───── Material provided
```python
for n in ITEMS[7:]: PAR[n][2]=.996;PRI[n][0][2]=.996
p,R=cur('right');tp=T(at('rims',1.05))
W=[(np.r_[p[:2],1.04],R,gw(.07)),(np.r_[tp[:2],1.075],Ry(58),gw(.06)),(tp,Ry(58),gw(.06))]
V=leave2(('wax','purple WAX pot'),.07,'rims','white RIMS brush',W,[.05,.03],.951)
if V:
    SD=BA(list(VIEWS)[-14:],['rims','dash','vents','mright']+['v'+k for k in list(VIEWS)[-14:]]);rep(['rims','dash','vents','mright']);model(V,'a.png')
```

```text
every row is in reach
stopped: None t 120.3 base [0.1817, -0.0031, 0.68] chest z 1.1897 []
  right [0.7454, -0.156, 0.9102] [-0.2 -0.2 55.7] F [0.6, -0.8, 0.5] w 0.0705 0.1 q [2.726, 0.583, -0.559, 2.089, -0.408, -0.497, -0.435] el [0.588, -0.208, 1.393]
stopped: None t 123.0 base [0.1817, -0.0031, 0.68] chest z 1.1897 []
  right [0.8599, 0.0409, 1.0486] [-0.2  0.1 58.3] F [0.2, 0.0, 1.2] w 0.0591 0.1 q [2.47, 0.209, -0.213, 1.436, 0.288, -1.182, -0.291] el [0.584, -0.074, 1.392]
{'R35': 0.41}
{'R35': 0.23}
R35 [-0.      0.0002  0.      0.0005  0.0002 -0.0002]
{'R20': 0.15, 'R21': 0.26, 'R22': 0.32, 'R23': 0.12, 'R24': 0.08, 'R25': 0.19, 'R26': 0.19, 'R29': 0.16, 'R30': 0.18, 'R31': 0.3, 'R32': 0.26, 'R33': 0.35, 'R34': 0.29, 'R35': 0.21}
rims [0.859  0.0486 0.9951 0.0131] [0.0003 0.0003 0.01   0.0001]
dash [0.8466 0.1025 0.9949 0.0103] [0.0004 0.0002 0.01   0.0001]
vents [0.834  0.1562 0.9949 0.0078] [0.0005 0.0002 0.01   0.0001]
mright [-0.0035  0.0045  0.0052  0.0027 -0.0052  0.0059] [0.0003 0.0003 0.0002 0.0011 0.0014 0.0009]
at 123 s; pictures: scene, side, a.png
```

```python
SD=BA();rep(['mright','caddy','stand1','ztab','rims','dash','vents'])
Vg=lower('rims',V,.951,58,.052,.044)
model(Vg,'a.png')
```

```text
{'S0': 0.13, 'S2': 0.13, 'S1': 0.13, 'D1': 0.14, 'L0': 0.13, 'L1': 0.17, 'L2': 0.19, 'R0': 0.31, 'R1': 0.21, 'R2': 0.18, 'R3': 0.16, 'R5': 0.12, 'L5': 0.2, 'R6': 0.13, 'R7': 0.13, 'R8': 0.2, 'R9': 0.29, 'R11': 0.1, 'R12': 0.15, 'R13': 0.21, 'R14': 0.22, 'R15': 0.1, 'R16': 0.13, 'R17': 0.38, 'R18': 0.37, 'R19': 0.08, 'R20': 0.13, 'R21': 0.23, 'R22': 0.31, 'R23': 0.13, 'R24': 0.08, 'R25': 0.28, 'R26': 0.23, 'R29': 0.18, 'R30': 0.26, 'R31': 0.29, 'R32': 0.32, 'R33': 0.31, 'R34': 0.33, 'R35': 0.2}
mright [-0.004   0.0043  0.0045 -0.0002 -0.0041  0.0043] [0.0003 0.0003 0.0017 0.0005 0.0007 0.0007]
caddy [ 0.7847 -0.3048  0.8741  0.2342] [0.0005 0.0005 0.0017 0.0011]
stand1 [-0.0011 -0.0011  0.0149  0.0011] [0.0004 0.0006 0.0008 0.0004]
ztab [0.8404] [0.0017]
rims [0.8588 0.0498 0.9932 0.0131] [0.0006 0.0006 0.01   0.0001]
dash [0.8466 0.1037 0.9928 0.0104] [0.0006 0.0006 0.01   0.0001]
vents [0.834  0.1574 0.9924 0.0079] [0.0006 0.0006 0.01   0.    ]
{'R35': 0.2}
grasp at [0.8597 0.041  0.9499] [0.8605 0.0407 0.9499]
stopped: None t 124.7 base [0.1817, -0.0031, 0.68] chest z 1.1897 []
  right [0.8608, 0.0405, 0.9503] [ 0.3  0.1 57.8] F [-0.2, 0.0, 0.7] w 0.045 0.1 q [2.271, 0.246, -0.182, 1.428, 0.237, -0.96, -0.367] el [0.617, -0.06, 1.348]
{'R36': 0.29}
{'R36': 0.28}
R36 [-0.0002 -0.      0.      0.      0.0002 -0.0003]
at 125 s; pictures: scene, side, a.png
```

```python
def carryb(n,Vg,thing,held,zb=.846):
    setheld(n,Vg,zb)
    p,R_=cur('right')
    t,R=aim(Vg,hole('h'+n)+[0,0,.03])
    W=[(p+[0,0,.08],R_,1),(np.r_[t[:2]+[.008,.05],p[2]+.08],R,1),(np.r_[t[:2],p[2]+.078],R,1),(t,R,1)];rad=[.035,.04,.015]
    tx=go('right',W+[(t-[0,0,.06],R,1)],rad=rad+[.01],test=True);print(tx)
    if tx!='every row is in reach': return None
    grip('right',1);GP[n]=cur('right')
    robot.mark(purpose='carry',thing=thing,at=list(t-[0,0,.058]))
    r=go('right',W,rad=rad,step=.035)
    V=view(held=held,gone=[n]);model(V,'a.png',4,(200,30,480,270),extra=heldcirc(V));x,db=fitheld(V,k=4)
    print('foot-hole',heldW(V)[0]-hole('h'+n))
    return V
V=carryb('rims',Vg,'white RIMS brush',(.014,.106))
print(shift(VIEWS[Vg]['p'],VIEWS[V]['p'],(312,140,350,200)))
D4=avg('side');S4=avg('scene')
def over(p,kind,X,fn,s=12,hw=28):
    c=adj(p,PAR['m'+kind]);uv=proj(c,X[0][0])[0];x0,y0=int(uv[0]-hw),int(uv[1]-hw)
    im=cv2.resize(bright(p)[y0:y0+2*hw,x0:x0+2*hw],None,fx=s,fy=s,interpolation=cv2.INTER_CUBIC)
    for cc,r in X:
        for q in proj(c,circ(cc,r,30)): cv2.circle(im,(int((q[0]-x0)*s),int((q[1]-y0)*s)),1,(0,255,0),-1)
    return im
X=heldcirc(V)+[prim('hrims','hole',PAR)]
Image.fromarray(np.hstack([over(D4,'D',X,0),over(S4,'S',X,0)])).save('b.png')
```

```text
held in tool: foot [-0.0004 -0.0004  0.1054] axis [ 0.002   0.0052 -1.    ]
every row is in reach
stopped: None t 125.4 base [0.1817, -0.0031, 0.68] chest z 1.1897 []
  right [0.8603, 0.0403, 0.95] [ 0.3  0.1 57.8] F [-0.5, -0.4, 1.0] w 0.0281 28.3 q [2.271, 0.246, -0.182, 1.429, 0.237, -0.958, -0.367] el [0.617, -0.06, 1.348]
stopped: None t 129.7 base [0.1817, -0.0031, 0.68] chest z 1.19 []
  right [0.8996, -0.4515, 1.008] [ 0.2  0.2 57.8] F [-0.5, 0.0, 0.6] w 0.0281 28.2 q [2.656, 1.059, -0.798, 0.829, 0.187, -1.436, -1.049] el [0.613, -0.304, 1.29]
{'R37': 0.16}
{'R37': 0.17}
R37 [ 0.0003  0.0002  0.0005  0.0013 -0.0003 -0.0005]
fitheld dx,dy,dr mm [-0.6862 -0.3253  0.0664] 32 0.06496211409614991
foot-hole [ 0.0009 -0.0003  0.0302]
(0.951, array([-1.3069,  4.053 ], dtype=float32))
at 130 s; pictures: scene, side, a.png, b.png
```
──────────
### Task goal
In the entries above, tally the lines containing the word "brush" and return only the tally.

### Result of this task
2